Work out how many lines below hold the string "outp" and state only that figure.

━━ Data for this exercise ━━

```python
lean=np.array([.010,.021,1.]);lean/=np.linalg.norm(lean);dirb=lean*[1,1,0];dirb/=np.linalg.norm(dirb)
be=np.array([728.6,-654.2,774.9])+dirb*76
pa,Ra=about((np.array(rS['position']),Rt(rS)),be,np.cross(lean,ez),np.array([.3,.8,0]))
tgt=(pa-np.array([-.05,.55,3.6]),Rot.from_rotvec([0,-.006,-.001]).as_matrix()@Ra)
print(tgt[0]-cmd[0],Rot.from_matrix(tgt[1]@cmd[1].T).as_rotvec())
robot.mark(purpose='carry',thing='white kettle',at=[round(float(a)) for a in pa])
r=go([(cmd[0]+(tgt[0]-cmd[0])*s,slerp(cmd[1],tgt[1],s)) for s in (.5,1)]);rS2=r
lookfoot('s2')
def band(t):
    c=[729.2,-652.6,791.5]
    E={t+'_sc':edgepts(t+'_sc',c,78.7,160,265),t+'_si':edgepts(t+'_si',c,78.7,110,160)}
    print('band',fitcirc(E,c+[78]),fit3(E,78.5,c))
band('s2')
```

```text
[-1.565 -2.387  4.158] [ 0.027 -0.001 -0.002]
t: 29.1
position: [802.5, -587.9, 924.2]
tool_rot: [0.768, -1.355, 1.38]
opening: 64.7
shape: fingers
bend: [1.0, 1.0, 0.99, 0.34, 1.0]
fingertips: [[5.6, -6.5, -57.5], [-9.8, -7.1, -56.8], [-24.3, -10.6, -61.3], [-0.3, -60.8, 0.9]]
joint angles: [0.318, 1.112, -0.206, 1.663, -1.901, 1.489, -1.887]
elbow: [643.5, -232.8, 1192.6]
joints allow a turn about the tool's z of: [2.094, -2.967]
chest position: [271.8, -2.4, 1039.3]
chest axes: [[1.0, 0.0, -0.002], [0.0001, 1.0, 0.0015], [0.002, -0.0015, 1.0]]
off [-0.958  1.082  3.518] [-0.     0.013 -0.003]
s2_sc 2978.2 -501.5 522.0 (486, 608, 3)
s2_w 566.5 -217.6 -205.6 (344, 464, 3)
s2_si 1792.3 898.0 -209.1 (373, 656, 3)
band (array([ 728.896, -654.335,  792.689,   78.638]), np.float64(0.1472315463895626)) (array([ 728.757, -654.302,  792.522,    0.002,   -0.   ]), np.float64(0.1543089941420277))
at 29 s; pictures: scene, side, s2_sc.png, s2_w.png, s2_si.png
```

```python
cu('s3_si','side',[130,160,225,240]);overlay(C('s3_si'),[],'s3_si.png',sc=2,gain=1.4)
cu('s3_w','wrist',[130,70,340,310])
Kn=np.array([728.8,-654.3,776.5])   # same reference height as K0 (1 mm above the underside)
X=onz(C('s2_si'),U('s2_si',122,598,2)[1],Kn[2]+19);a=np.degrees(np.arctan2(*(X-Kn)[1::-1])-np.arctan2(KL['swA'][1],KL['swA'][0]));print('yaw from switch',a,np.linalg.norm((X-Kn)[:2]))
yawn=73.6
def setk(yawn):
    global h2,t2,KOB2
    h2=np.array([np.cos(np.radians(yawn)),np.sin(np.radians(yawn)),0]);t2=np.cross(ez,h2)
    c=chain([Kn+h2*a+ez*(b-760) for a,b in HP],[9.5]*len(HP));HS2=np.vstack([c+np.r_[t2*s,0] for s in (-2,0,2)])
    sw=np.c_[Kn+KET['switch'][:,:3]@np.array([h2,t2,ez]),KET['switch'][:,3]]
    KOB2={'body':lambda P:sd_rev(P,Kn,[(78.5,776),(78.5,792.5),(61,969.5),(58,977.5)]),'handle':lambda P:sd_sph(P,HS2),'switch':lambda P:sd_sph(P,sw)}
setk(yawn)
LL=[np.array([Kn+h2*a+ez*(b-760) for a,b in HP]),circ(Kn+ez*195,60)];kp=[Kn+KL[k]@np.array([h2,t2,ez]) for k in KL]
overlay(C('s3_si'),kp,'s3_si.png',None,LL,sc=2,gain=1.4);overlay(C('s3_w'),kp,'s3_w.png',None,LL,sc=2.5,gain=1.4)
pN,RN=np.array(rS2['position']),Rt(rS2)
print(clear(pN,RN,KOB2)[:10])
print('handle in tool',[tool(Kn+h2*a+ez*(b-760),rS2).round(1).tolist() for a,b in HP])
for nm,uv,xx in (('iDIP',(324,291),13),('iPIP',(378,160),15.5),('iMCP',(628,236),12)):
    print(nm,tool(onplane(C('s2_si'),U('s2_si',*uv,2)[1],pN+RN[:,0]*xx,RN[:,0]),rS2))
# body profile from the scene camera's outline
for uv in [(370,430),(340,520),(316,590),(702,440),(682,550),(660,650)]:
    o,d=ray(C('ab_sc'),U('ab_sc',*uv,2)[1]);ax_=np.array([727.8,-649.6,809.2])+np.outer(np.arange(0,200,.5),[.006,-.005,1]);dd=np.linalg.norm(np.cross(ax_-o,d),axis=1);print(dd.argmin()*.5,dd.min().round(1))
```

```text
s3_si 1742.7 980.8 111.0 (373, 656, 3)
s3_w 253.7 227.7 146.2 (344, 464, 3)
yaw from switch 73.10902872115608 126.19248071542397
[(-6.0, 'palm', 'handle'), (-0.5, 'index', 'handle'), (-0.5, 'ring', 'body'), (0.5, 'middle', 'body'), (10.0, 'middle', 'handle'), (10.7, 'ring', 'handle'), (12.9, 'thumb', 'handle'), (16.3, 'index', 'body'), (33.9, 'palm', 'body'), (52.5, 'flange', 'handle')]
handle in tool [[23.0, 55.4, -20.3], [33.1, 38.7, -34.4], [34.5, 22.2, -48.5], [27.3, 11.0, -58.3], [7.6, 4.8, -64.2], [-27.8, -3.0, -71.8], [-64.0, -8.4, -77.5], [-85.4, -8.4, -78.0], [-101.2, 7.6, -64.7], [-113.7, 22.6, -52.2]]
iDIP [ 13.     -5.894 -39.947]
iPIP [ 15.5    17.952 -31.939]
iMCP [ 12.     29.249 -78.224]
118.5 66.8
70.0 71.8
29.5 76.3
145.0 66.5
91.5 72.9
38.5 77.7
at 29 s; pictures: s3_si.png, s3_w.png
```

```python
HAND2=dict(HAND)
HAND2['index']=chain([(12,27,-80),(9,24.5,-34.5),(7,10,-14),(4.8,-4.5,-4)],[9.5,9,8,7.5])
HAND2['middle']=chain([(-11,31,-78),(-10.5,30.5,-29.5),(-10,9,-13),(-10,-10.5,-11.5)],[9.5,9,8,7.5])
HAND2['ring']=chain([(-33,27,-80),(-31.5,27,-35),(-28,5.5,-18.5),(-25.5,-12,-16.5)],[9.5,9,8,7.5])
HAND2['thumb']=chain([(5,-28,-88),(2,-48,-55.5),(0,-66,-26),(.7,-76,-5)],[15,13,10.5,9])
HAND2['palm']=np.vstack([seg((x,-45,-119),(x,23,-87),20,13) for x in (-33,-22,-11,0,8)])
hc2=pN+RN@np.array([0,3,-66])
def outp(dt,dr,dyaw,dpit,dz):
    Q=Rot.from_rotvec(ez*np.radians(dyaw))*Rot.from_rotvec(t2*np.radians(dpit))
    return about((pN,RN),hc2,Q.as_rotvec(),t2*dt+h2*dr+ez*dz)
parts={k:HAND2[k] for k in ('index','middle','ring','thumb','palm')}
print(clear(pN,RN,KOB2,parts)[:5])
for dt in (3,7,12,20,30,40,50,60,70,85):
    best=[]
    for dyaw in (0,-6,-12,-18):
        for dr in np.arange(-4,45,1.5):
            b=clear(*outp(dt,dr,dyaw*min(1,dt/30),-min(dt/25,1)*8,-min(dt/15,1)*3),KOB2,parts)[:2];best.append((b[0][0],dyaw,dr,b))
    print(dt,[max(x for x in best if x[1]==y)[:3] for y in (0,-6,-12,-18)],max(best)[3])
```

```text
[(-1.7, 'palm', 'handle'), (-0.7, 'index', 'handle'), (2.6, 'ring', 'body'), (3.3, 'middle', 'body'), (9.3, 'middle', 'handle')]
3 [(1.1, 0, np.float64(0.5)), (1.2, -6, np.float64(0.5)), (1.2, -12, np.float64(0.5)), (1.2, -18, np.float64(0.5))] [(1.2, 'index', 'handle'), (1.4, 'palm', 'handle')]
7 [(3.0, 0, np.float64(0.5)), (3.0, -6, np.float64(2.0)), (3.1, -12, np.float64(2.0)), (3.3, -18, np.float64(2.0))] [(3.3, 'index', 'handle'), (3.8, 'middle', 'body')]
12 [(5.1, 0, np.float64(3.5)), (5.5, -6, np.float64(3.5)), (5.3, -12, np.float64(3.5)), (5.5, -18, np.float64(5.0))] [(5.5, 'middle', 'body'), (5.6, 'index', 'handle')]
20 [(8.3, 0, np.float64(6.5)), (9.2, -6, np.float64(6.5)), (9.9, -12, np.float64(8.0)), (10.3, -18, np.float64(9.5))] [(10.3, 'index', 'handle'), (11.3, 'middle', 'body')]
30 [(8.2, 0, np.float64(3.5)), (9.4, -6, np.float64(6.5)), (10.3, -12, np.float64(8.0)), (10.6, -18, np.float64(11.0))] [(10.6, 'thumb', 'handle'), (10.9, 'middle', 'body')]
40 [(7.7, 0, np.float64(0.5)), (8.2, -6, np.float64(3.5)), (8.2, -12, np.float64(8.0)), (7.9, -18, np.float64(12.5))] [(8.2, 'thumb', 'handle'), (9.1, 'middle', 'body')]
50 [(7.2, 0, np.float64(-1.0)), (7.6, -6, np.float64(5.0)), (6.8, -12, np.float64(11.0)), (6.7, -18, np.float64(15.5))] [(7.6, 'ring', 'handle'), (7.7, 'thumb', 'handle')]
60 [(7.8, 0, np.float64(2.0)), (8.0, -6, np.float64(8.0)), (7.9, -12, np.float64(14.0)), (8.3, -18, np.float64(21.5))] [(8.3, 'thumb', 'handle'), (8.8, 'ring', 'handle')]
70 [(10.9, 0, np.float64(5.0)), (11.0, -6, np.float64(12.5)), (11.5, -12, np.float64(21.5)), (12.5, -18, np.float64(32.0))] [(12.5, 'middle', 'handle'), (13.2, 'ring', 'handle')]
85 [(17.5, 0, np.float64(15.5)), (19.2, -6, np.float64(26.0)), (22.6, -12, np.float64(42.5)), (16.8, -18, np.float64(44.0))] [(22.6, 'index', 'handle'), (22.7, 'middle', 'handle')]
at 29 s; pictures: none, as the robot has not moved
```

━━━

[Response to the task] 2